Potremmo concludere le nostre riflessioni sul tema anche confrontando questa richiesta con l’onorario di 255 dollari corrisposto ad ogni musicista della session. Per qualcuno le note di copertina valevano quasi quanto quelle suonate da un turnista (evidentemente Macero, nell’anima un musicista, non era d’accordo). Dicevamo della mole di informazioni messa a disposizione, ma non solo. Merlin e Rizzardi avanzano continuamente spiegazioni, interpretazioni e smontano il disco e tutto quanto lo precede, lo segue, gli gira intorno.
È affascinante come i due autori abbiano analizzato al microscopio il montaggio del disco che prevede tagli nell’esecuzione e ricombinazione dei materiali con un procedimento che ha tanto del cinematografico. I brani di Bitches Brew sono come capitoli dei film e temi o soli corrispondono alle singole scene o parti di girato. Quella tra il produttore/compositore/musicistaTeo Macero e il musicista / compositore / produttore aggiunto Miles Davis è stata una prassi che per anni non ha avuto termini di paragone nel jazz. Qui la vediamo smontata da mani esperte e questo amplifica ulteriormente la magia del lavoro.
Ovviamente il punto di forza del volume è la competenza, la passione, l’amore per il dettaglio -anche il più piccolo - con il quale Merlin e Rizzardi ci fanno entrare nel mondo creativo di Miles. Eppure, cosa non scontata, leggendo ci si diverte parecchio. Ci sono gli amori, le follie e le intemperanze del divino trombettista, lo scherno verso i musicisti che non ama.
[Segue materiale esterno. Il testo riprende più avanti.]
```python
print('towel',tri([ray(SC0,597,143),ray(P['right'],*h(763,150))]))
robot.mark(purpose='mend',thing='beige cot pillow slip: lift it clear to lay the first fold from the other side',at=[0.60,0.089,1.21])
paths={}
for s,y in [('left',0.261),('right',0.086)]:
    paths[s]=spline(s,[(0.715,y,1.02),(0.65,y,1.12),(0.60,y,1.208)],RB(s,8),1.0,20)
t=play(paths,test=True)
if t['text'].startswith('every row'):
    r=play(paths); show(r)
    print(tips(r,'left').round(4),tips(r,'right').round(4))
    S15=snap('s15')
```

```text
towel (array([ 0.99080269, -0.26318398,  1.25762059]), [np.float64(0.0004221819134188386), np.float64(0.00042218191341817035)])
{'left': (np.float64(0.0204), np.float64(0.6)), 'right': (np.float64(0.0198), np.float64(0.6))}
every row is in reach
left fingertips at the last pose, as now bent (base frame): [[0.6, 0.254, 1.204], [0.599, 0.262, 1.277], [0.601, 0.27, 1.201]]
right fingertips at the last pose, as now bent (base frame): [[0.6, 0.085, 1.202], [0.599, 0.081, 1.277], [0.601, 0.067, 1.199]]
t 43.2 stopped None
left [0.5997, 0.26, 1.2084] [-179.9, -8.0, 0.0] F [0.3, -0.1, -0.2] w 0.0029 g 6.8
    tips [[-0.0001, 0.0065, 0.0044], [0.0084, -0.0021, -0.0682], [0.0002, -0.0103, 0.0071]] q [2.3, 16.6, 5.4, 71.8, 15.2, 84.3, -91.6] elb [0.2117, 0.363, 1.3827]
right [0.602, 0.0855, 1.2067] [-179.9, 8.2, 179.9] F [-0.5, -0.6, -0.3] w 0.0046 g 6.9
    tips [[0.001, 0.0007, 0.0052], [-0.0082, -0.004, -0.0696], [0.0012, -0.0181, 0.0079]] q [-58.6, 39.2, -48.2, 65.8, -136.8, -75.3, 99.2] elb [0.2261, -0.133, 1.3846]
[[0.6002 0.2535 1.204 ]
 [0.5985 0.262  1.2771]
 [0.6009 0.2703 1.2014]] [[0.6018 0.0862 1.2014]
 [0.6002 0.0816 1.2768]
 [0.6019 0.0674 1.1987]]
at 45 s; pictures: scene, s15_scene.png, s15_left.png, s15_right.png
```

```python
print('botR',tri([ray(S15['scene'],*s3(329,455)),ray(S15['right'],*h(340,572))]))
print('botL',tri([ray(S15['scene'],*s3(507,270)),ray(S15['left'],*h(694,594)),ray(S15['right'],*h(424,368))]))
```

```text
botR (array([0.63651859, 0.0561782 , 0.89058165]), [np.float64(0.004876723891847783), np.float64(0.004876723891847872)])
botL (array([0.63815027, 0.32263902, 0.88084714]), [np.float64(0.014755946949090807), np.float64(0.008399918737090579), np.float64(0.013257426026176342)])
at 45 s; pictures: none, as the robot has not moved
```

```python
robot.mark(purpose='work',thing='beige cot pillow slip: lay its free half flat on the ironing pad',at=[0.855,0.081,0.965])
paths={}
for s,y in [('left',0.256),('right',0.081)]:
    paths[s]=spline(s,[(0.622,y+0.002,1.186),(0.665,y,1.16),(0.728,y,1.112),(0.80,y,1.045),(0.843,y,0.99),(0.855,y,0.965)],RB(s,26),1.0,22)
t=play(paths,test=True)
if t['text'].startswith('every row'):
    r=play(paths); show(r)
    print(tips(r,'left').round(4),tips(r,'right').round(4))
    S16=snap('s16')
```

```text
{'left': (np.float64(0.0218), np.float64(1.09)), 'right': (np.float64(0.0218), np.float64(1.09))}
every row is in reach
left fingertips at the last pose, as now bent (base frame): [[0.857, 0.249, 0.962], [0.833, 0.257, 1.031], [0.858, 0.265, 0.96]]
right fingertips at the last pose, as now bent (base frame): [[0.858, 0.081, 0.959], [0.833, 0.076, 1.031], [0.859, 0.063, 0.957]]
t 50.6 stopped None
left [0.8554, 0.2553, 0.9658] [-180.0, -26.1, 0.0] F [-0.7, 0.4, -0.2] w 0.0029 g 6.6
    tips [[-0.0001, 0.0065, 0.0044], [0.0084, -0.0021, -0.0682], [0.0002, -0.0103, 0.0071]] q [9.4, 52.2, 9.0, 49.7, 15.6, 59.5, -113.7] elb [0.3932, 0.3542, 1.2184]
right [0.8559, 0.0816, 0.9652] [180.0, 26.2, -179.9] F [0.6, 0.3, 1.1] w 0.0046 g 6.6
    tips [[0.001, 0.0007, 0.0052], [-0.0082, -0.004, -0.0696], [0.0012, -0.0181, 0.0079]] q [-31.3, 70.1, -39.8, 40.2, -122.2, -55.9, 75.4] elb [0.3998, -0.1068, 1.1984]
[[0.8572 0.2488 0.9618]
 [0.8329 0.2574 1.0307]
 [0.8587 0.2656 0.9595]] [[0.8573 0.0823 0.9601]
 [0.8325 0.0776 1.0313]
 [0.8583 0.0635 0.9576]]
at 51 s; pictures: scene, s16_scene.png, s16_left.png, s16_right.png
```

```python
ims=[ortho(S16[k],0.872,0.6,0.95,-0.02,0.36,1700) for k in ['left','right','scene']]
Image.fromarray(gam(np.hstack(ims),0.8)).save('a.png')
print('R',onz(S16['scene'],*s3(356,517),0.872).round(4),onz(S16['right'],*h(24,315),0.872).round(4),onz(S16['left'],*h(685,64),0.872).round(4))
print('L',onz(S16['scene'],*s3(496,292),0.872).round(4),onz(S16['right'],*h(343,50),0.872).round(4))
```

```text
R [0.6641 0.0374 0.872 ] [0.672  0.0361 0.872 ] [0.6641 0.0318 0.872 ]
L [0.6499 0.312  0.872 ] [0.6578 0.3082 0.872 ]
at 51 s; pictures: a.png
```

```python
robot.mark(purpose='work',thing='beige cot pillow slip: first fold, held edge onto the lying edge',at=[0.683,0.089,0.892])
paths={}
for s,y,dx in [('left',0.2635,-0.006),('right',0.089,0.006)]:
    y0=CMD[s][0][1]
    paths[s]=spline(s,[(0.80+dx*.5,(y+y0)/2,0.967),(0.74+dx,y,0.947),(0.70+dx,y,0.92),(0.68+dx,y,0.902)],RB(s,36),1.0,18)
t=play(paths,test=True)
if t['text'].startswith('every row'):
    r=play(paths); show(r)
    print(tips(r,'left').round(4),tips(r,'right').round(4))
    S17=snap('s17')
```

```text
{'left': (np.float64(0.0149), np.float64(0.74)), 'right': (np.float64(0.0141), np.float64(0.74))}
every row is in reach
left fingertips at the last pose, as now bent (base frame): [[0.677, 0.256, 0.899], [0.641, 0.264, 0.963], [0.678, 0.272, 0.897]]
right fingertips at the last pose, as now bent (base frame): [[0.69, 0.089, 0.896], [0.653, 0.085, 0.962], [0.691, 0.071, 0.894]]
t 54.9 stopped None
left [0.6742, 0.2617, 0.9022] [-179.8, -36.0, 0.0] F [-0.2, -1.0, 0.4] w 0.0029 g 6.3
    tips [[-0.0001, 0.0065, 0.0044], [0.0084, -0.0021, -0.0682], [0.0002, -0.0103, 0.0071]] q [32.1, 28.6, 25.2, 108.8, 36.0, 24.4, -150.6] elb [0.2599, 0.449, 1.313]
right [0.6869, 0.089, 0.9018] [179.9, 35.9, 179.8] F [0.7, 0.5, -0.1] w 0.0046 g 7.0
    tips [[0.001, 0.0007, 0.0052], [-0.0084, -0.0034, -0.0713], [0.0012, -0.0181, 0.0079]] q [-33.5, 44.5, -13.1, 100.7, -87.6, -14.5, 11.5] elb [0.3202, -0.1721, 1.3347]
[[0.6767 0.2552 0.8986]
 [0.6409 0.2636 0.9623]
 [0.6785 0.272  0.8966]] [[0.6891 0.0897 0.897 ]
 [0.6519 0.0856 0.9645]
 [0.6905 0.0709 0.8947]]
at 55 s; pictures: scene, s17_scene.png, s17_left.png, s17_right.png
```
Viene riportato per intero il blindfold test (ascolto di brani altrui alla cieca e successivo commento) condotto da Leonard Feather e pubblicato sulle pagine di Down Beat nel 1968.
Nell’occasione Miles non si rivela tenero con nessuno, ma si supera su Sun Ra (“Vuoi dirmi che in giro c’è qualcuno così? Neanche i bianchi sono così scarsi”), ci sono strali verso il free e anche il mainstream. Dell’orchestra di Thad Jones/Mel Lewis dice: “Se fosse mia non potrei mai sopportare una band come
questa. Mi farebbe sentire come se fossi veramente a terra o stessi portando delle mutande che non sono mie...”.
Ci si diverte e si assorbono illuminanti dettagli. Facciamo un esempio. Il fatto che Miles fosse ossessionato dalla canzone Spinnin’ Wheel dei Blood Sweet and Tears, citata a più riprese nel solo del title track di Bitches Brew, non ha solo motivazioni musicali che vengono puntualmente spiegate con i minuziosi rimandi al solo di tromba, ma riguarda anche il fatto che il gruppo è uno degli elementi di punta
della Columbia e Davis è intenzionato a contendete palmo a palmo ogni centimetro di influenza sul nuovo enorme pubblico che si sta formando, dove i confini di rock e jazz sono sfumati.
Mi rendo conto che non ho tanto recensito, quanto dialogato confusamente con questo libro bellissimo e brulicante, alla seconda edizione. Profetizzo che ne vedrà altre e invecchierà con l’immortale cinquantaduenne brodo di cagne/Bitches
Brew.
Universo Miles Davis, anno terrestre 1970.